Из уличного автомата он набрал номер Москвы и передал диспетчеру информацию, полученную от Пастухова. А часа через полтора, оказавшись — ну совершенно случайно — на набережной в районе «Трех олив», сразу понял, какие такие срочные дела заставили Пастухова отказаться от удовольствия посидеть и поболтать за чашечкой настоящего, сваренного по старинному рецепту кипрского кофе: возле пансионата, заняв собой всю узкую улочку, красовался огромный серебристый «ситроен», какие-то люди суетились вокруг него, в фургон грузили ковры из виллы Назарова, а два маляра на стремянках разрисовывали просторные борта супергрузовика.
Через час Пастух и трое его ребят влезли в высокую кабину, и «ситроен» двинулся к верхней дороге.
В Ларнаке, как и в современной Москве, проблем с такси не существовало, Голубкову не составило никакого труда проследить путь «ситроена» до парома Ларнака — Стамбул.
И теперь, вернувшись на набережную, он прихлебывал пиво из запотевшей банки, курил туго набитый, как патрон охотничьего ружья, московский «Космос» и пытался понять, что все это могло бы значить.
Несомненно: Пастухов начал операцию на два дня раньше им самим же названного срока.
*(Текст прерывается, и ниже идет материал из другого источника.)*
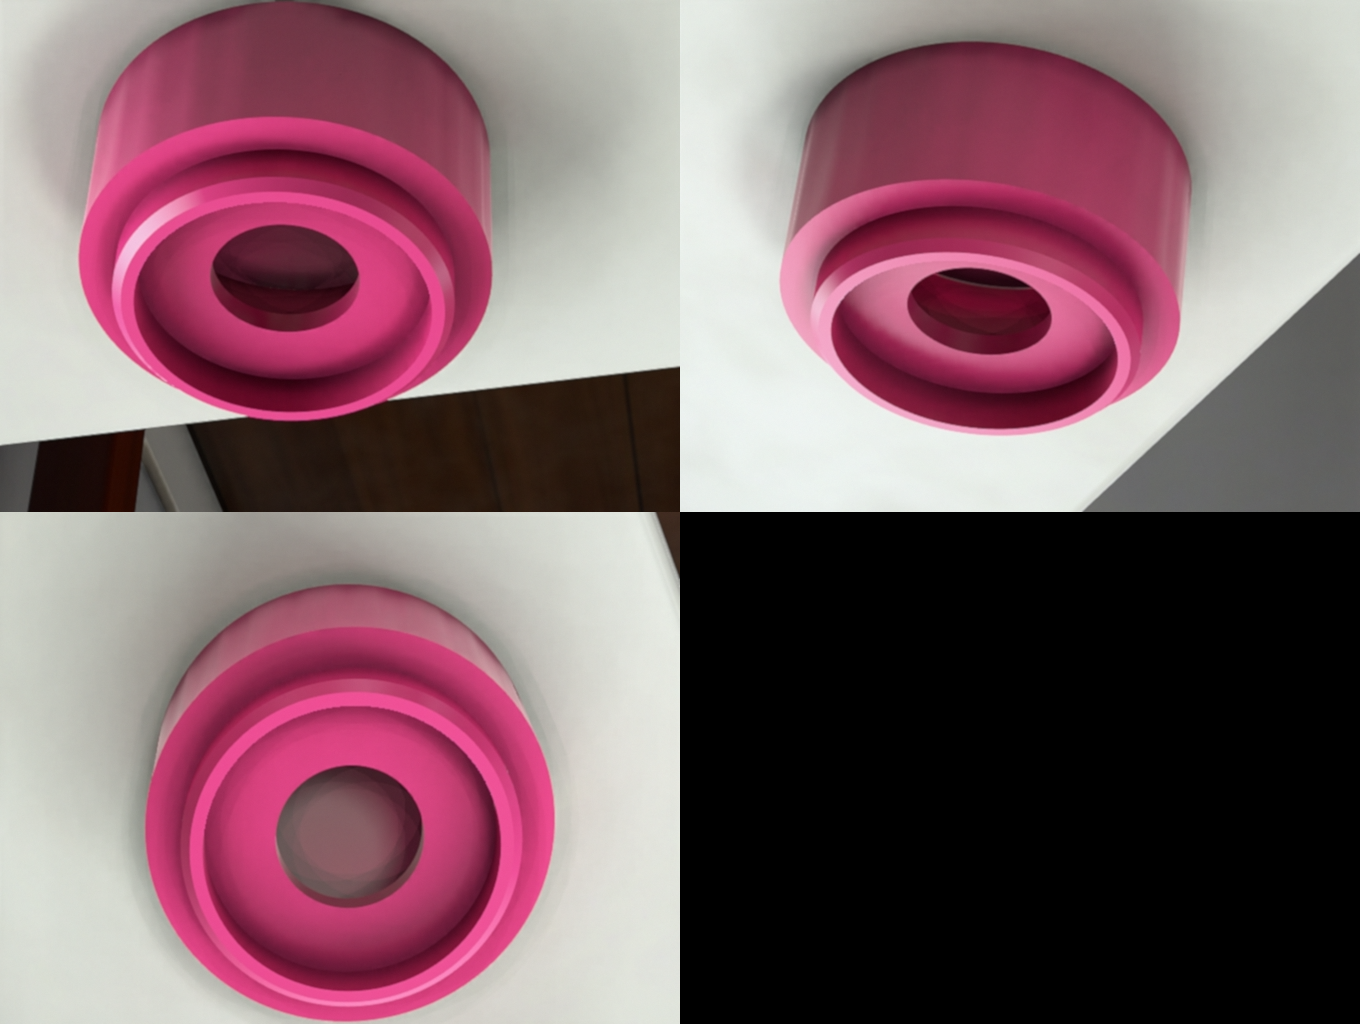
И сделал это намеренно. Значит, не доверяет. Голубкову? Или Управлению? Впрочем, Голубков и был для него Управлением. Да, не доверяет. Почему?
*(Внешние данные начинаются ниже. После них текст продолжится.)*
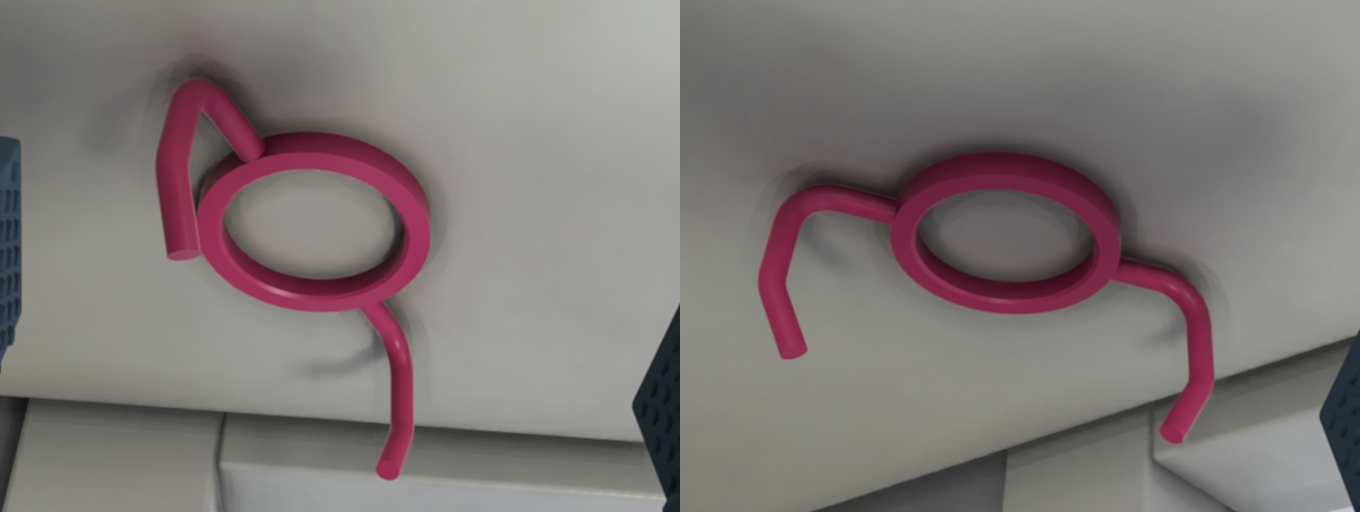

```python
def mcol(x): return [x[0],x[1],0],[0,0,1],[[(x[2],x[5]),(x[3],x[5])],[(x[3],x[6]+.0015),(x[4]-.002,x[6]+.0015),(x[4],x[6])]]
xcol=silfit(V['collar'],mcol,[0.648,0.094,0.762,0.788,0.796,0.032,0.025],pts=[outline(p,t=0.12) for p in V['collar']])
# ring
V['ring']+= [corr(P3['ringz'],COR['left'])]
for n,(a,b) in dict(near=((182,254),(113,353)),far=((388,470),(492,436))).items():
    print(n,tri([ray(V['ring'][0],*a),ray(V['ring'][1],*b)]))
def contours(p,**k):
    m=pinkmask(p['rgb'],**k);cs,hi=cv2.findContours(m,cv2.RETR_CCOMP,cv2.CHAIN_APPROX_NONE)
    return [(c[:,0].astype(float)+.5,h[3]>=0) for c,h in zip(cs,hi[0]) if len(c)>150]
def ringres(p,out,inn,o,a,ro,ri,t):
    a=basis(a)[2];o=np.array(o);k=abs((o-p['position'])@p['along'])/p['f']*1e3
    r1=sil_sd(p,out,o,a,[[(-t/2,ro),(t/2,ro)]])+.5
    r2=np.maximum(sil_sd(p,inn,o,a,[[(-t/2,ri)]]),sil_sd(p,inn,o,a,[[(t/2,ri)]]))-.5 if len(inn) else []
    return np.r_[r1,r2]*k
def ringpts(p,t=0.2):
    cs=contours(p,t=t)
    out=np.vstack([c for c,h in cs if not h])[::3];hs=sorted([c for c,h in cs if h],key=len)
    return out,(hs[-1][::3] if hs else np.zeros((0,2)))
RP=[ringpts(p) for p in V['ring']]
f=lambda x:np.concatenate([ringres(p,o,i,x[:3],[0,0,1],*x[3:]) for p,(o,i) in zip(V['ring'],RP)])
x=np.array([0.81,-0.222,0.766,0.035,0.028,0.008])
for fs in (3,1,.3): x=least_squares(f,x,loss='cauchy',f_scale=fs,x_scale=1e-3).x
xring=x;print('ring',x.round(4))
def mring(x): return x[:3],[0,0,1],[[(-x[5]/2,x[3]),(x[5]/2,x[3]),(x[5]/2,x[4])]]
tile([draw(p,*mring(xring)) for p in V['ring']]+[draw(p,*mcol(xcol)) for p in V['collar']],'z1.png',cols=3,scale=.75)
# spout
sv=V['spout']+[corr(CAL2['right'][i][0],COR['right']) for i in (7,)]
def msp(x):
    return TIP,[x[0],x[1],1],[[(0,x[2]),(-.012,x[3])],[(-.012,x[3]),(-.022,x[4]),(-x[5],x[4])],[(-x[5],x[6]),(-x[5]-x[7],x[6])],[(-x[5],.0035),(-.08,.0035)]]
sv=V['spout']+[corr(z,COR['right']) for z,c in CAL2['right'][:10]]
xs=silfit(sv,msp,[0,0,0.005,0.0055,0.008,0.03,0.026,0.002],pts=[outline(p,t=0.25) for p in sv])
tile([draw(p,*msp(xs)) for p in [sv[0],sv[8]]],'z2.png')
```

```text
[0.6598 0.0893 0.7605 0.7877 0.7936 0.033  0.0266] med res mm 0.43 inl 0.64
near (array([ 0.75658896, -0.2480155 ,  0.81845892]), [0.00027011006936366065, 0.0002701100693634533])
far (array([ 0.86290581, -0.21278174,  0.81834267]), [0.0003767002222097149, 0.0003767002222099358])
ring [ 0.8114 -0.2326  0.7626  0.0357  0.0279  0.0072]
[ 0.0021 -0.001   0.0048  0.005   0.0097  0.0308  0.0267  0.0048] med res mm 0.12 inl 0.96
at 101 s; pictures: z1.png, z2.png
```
Второй вопрос. Ковры. Голубков вел наблюдение за «ситроеном» издалека, метров с трехсот, но ему сразу стало ясно, что вынос из виллы ковров, в которые были завернуты или могли быть завернуты люди, это туфтяра чистой воды. Кого угодно это могло обмануть, но только не Голубкова. Нелепо было даже предполагать, что в одном из ковров находится сам Назаров. На глазах у всей его охраны? Даже с помощью охраны? Бред собачий. Если не… Если охрана не была в курсе. И если это не похищение, а инсценировка похищения. Но для чего она могла понадобиться?
Если в коврах не Назаров и его люди — кто? Или вообще никого? Очень все это было похоже на представление, рассчитанное на какого-то стороннего наблюдателя. Но кто мог за ними следить? Кроме самого Голубкова? Может, на него и рассчитано.
Выбор маршрута. Паром до Стамбула, а оттуда — другого пути нет — через Болгарию, Румынию и Польшу до Нови Двора. Тоже загадка. Отвлекающий маневр? Отвлекающий кого и от чего? Или им нужно было для чего-то выиграть время? Для чего?
В кабине «строена» не было Олега Мухина и Злотникова — Артиста. Где они? Какая роль для них предназначена?